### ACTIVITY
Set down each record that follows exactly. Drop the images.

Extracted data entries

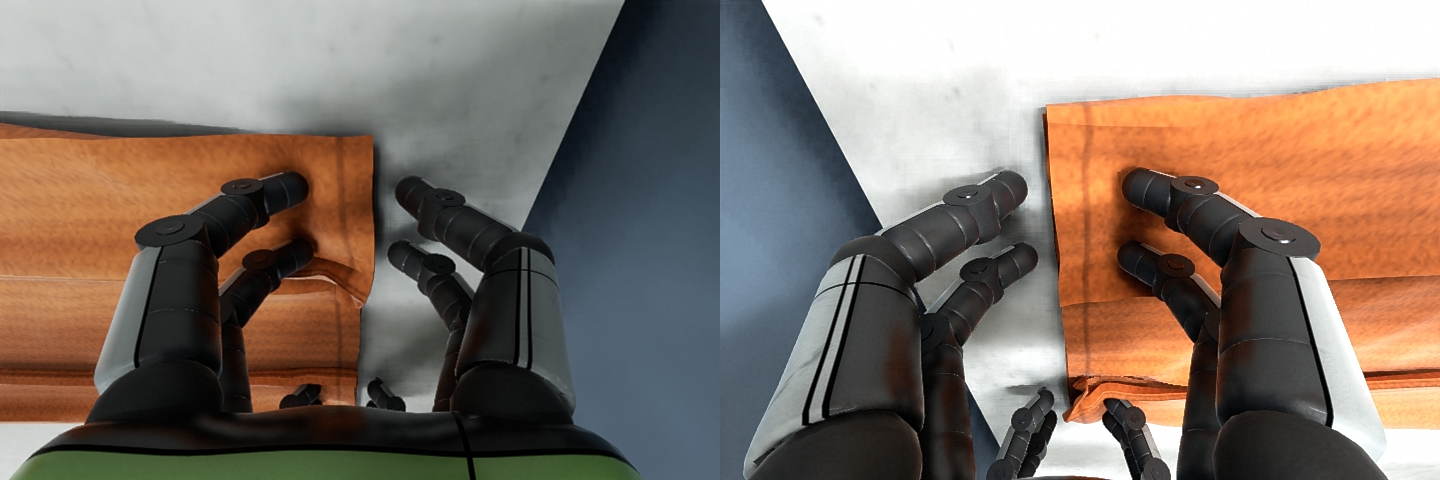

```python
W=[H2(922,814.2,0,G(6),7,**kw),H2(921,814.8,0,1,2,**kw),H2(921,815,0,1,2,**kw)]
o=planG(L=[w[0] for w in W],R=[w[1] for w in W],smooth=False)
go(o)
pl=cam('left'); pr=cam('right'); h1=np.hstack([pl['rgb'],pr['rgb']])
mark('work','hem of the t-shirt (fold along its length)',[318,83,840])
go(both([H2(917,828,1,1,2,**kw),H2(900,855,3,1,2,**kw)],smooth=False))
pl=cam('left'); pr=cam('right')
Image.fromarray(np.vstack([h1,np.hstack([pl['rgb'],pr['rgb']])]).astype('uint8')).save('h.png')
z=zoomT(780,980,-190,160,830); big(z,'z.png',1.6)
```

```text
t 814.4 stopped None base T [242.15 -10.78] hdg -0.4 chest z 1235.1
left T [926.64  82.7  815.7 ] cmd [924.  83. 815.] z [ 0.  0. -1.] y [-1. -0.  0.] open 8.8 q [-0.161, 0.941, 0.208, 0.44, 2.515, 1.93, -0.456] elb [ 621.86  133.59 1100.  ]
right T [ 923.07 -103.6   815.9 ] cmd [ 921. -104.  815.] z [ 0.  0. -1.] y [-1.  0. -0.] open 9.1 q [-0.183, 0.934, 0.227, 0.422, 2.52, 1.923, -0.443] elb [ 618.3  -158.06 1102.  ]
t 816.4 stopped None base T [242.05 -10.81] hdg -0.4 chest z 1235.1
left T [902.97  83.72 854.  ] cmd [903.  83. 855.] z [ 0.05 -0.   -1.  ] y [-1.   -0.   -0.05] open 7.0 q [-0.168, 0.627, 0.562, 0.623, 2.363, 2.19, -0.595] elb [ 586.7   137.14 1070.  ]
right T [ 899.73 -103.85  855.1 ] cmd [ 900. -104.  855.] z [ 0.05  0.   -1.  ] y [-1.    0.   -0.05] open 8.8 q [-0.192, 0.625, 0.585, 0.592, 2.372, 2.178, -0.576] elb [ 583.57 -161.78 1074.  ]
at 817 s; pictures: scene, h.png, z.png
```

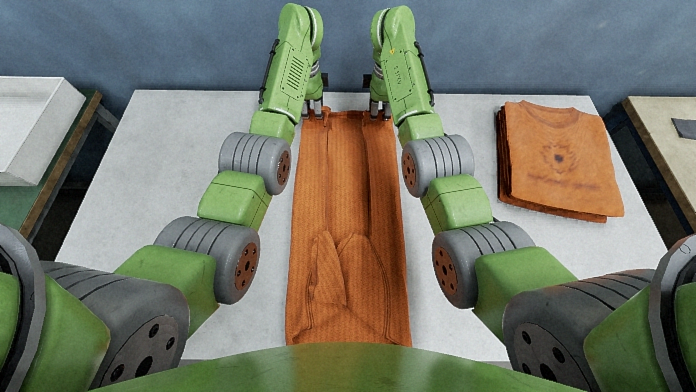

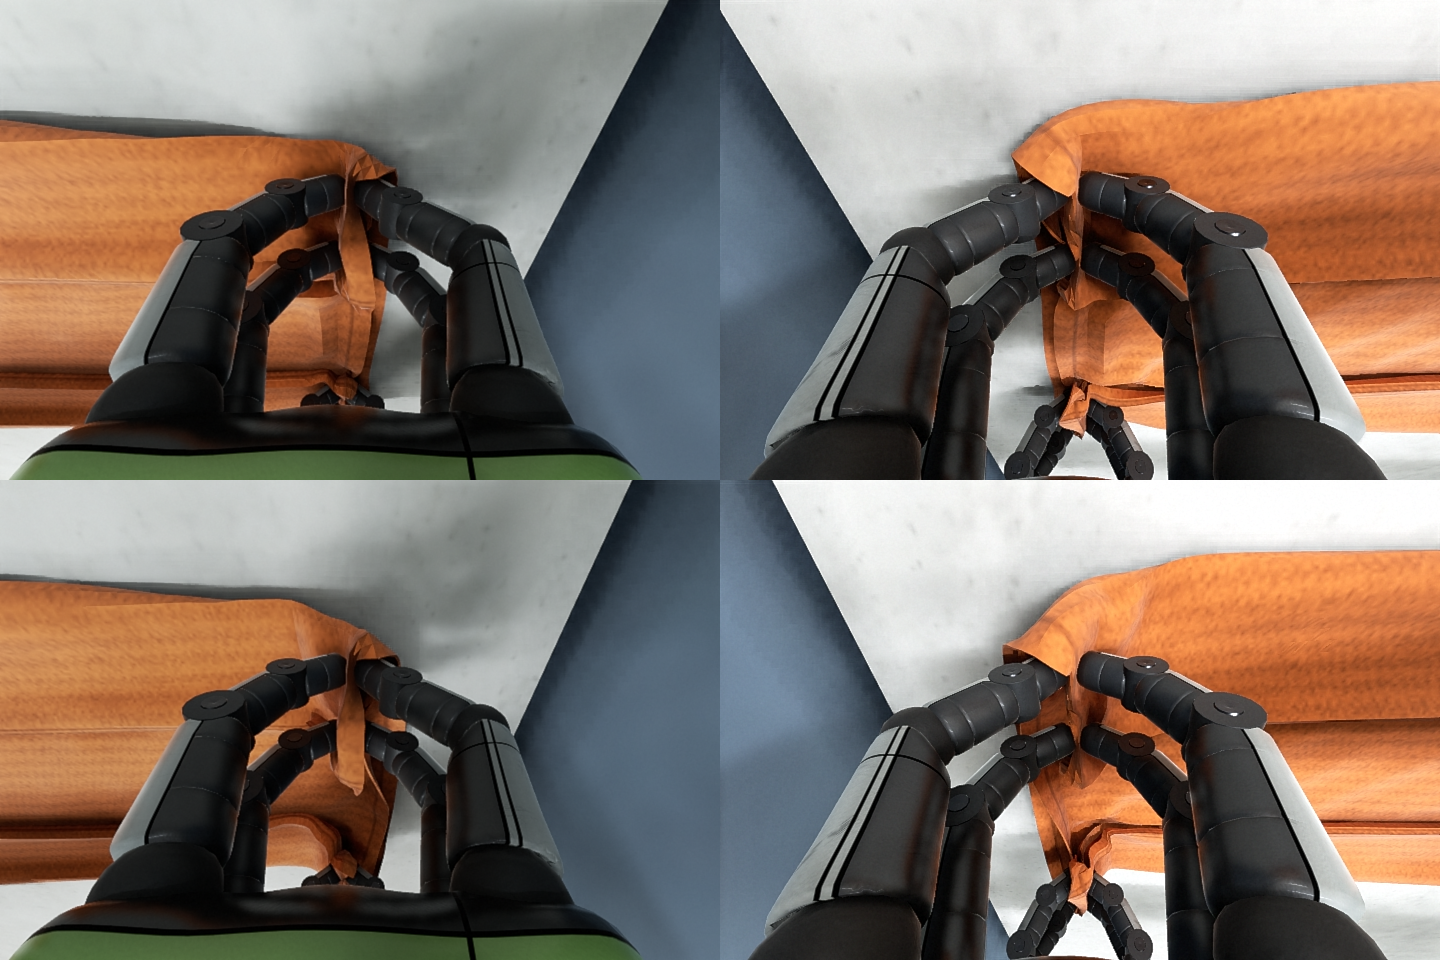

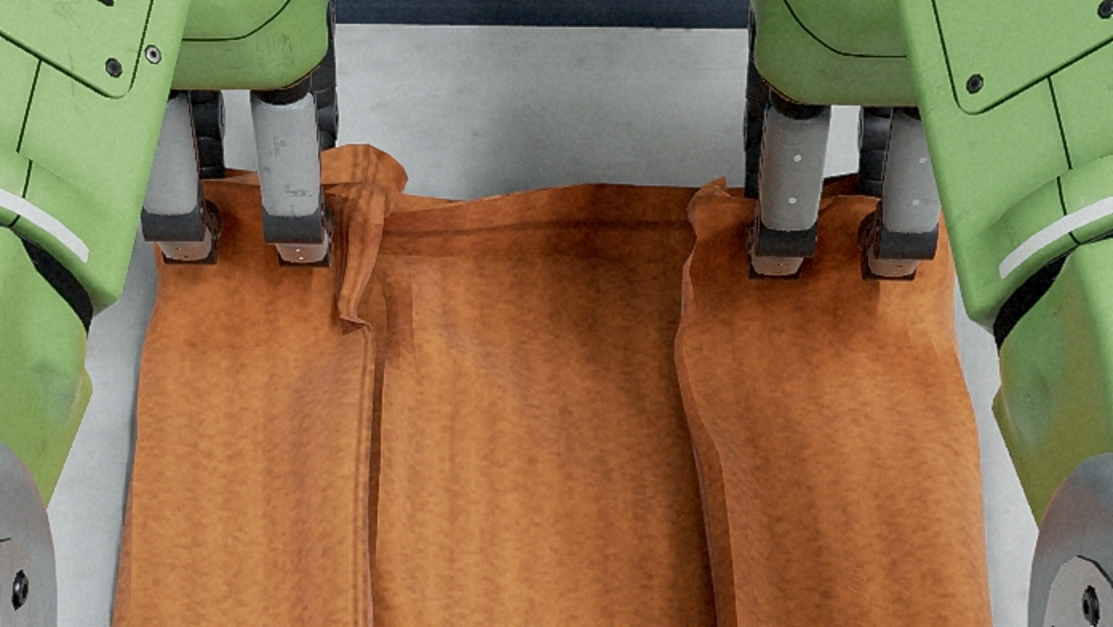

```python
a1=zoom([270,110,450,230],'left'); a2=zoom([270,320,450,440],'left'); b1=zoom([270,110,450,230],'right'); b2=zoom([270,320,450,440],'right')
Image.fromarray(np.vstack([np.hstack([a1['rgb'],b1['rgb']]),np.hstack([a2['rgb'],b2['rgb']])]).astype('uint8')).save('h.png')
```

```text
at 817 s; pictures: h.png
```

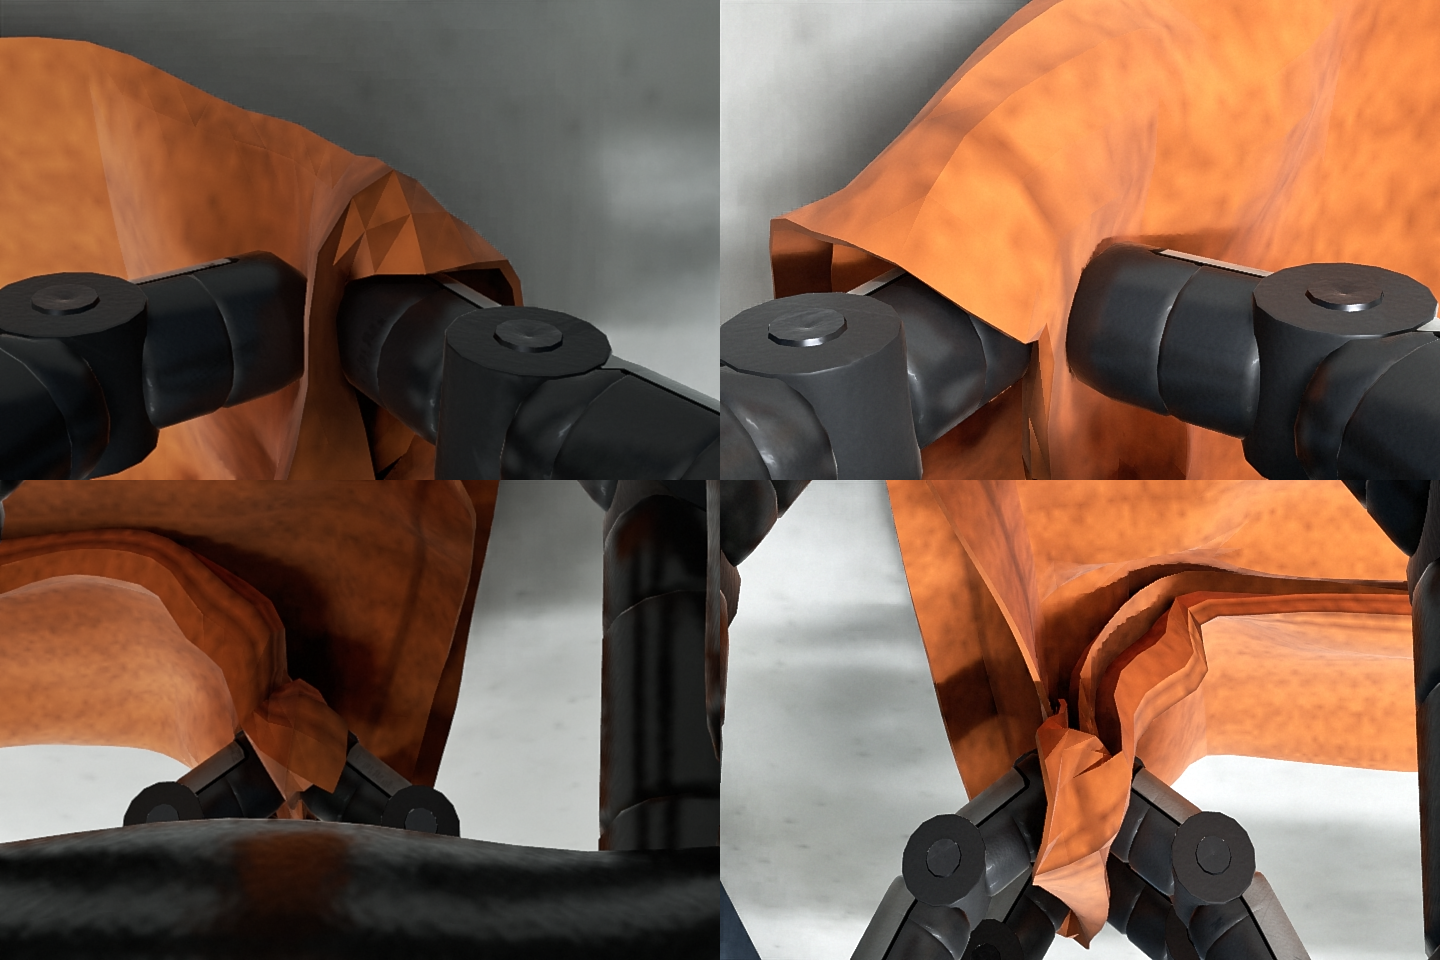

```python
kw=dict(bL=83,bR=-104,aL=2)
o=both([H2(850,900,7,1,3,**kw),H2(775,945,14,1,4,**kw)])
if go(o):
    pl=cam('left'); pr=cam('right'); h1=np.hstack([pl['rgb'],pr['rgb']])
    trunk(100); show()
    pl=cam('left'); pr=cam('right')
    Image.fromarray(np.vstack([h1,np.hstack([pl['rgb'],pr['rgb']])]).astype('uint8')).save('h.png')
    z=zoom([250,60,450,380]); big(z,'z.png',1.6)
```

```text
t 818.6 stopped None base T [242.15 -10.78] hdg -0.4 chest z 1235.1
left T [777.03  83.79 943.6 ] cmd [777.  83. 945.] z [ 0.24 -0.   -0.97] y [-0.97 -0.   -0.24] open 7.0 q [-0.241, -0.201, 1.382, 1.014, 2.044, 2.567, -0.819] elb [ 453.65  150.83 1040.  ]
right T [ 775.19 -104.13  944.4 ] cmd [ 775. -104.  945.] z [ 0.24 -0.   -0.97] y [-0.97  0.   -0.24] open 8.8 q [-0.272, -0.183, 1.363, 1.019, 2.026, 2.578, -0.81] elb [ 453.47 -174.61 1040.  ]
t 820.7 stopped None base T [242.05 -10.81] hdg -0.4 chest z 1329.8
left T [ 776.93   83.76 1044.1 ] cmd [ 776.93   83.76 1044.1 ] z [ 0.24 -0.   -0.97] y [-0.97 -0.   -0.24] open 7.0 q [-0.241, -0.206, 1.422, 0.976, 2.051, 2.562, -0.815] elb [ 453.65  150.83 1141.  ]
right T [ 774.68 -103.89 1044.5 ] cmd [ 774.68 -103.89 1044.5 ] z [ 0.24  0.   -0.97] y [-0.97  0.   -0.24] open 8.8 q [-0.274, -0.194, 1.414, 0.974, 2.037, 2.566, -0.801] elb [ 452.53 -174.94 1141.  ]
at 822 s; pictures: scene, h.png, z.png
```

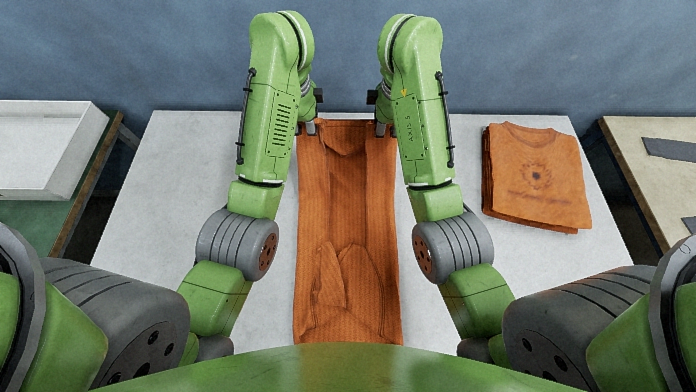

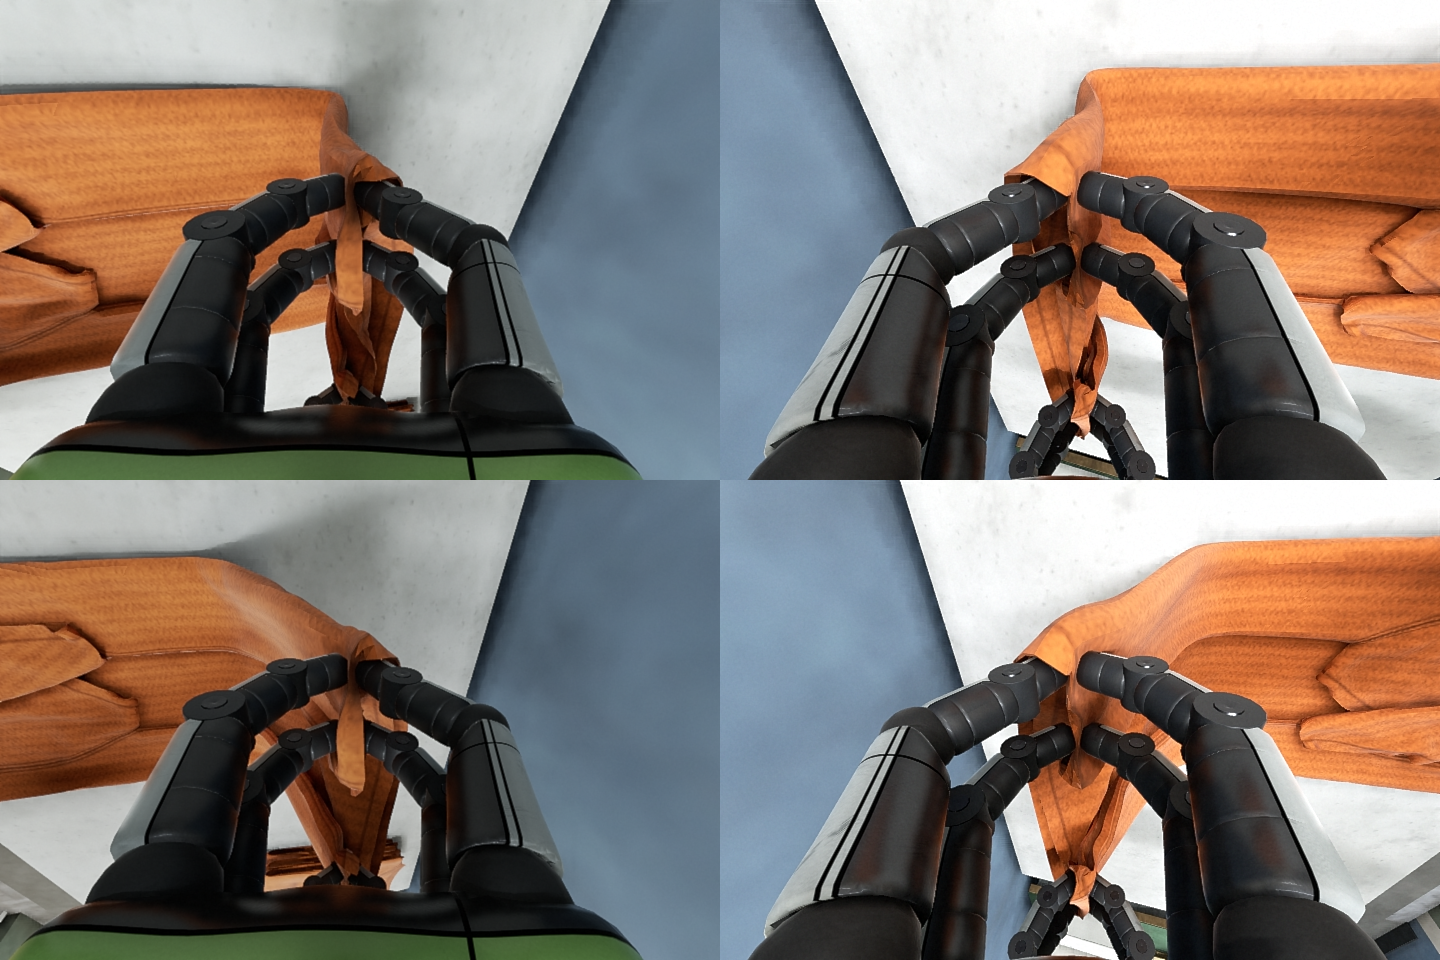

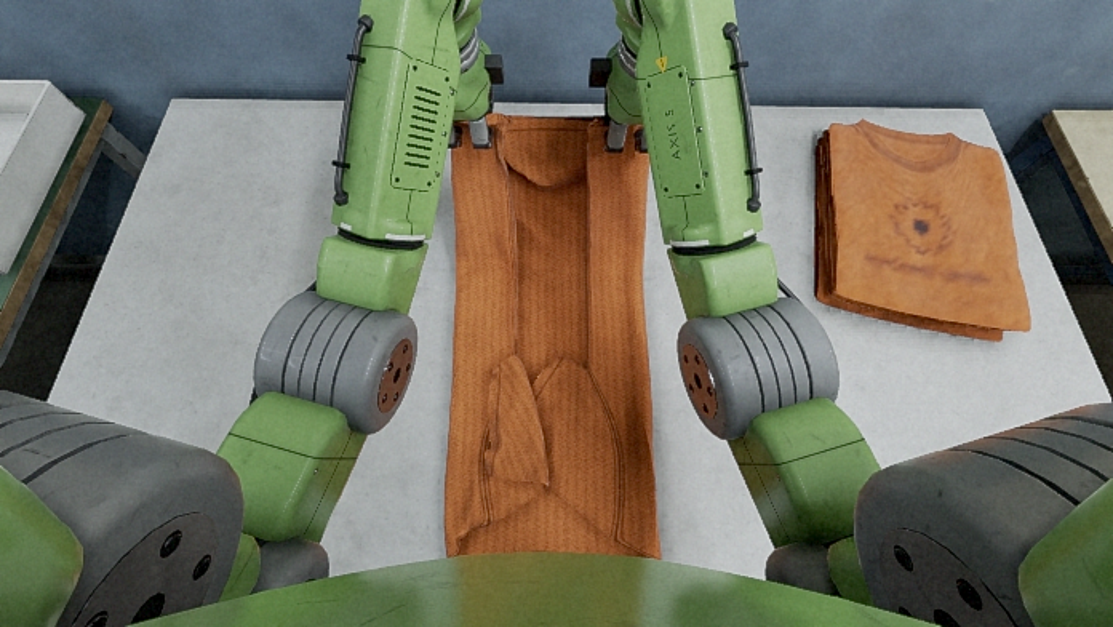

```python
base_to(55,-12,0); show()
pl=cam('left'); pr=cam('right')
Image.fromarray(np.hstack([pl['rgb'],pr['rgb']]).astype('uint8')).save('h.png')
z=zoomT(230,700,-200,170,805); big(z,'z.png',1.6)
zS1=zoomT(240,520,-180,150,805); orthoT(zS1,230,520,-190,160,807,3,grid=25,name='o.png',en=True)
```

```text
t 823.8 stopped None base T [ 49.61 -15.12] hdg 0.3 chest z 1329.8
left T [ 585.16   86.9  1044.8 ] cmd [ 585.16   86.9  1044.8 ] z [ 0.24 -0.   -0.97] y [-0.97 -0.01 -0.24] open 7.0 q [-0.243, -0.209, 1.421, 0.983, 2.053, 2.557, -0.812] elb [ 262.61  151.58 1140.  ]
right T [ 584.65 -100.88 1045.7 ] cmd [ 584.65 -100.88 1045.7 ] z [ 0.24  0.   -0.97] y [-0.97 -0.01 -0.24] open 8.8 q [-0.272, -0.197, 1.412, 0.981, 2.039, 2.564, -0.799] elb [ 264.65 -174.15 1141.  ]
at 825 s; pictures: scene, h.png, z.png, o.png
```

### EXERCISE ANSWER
```python
W=[H2(922,814.2,0,G(6),7,**kw),H2(921,814.8,0,1,2,**kw),H2(921,815,0,1,2,**kw)]
o=planG(L=[w[0] for w in W],R=[w[1] for w in W],smooth=False)
go(o)
pl=cam('left'); pr=cam('right'); h1=np.hstack([pl['rgb'],pr['rgb']])
mark('work','hem of the t-shirt (fold along its length)',[318,83,840])
go(both([H2(917,828,1,1,2,**kw),H2(900,855,3,1,2,**kw)],smooth=False))
pl=cam('left'); pr=cam('right')
Image.fromarray(np.vstack([h1,np.hstack([pl['rgb'],pr['rgb']])]).astype('uint8')).save('h.png')
z=zoomT(780,980,-190,160,830); big(z,'z.png',1.6)
```

```text
t 814.4 stopped None base T [242.15 -10.78] hdg -0.4 chest z 1235.1
left T [926.64  82.7  815.7 ] cmd [924.  83. 815.] z [ 0.  0. -1.] y [-1. -0.  0.] open 8.8 q [-0.161, 0.941, 0.208, 0.44, 2.515, 1.93, -0.456] elb [ 621.86  133.59 1100.  ]
right T [ 923.07 -103.6   815.9 ] cmd [ 921. -104.  815.] z [ 0.  0. -1.] y [-1.  0. -0.] open 9.1 q [-0.183, 0.934, 0.227, 0.422, 2.52, 1.923, -0.443] elb [ 618.3  -158.06 1102.  ]
t 816.4 stopped None base T [242.05 -10.81] hdg -0.4 chest z 1235.1
left T [902.97  83.72 854.  ] cmd [903.  83. 855.] z [ 0.05 -0.   -1.  ] y [-1.   -0.   -0.05] open 7.0 q [-0.168, 0.627, 0.562, 0.623, 2.363, 2.19, -0.595] elb [ 586.7   137.14 1070.  ]
right T [ 899.73 -103.85  855.1 ] cmd [ 900. -104.  855.] z [ 0.05  0.   -1.  ] y [-1.    0.   -0.05] open 8.8 q [-0.192, 0.625, 0.585, 0.592, 2.372, 2.178, -0.576] elb [ 583.57 -161.78 1074.  ]
at 817 s; pictures: scene, h.png, z.png
```




```python
a1=zoom([270,110,450,230],'left'); a2=zoom([270,320,450,440],'left'); b1=zoom([270,110,450,230],'right'); b2=zoom([270,320,450,440],'right')
Image.fromarray(np.vstack([np.hstack([a1['rgb'],b1['rgb']]),np.hstack([a2['rgb'],b2['rgb']])]).astype('uint8')).save('h.png')
```

```text
at 817 s; pictures: h.png
```


```python
kw=dict(bL=83,bR=-104,aL=2)
o=both([H2(850,900,7,1,3,**kw),H2(775,945,14,1,4,**kw)])
if go(o):
    pl=cam('left'); pr=cam('right'); h1=np.hstack([pl['rgb'],pr['rgb']])
    trunk(100); show()
    pl=cam('left'); pr=cam('right')
    Image.fromarray(np.vstack([h1,np.hstack([pl['rgb'],pr['rgb']])]).astype('uint8')).save('h.png')
    z=zoom([250,60,450,380]); big(z,'z.png',1.6)
```

```text
t 818.6 stopped None base T [242.15 -10.78] hdg -0.4 chest z 1235.1
left T [777.03  83.79 943.6 ] cmd [777.  83. 945.] z [ 0.24 -0.   -0.97] y [-0.97 -0.   -0.24] open 7.0 q [-0.241, -0.201, 1.382, 1.014, 2.044, 2.567, -0.819] elb [ 453.65  150.83 1040.  ]
right T [ 775.19 -104.13  944.4 ] cmd [ 775. -104.  945.] z [ 0.24 -0.   -0.97] y [-0.97  0.   -0.24] open 8.8 q [-0.272, -0.183, 1.363, 1.019, 2.026, 2.578, -0.81] elb [ 453.47 -174.61 1040.  ]
t 820.7 stopped None base T [242.05 -10.81] hdg -0.4 chest z 1329.8
left T [ 776.93   83.76 1044.1 ] cmd [ 776.93   83.76 1044.1 ] z [ 0.24 -0.   -0.97] y [-0.97 -0.   -0.24] open 7.0 q [-0.241, -0.206, 1.422, 0.976, 2.051, 2.562, -0.815] elb [ 453.65  150.83 1141.  ]
right T [ 774.68 -103.89 1044.5 ] cmd [ 774.68 -103.89 1044.5 ] z [ 0.24  0.   -0.97] y [-0.97  0.   -0.24] open 8.8 q [-0.274, -0.194, 1.414, 0.974, 2.037, 2.566, -0.801] elb [ 452.53 -174.94 1141.  ]
at 822 s; pictures: scene, h.png, z.png
```




```python
base_to(55,-12,0); show()
pl=cam('left'); pr=cam('right')
Image.fromarray(np.hstack([pl['rgb'],pr['rgb']]).astype('uint8')).save('h.png')
z=zoomT(230,700,-200,170,805); big(z,'z.png',1.6)
zS1=zoomT(240,520,-180,150,805); orthoT(zS1,230,520,-190,160,807,3,grid=25,name='o.png',en=True)
```

```text
t 823.8 stopped None base T [ 49.61 -15.12] hdg 0.3 chest z 1329.8
left T [ 585.16   86.9  1044.8 ] cmd [ 585.16   86.9  1044.8 ] z [ 0.24 -0.   -0.97] y [-0.97 -0.01 -0.24] open 7.0 q [-0.243, -0.209, 1.421, 0.983, 2.053, 2.557, -0.812] elb [ 262.61  151.58 1140.  ]
right T [ 584.65 -100.88 1045.7 ] cmd [ 584.65 -100.88 1045.7 ] z [ 0.24  0.   -0.97] y [-0.97 -0.01 -0.24] open 8.8 q [-0.272, -0.197, 1.412, 0.981, 2.039, 2.564, -0.799] elb [ 264.65 -174.15 1141.  ]
at 825 s; pictures: scene, h.png, z.png, o.png
```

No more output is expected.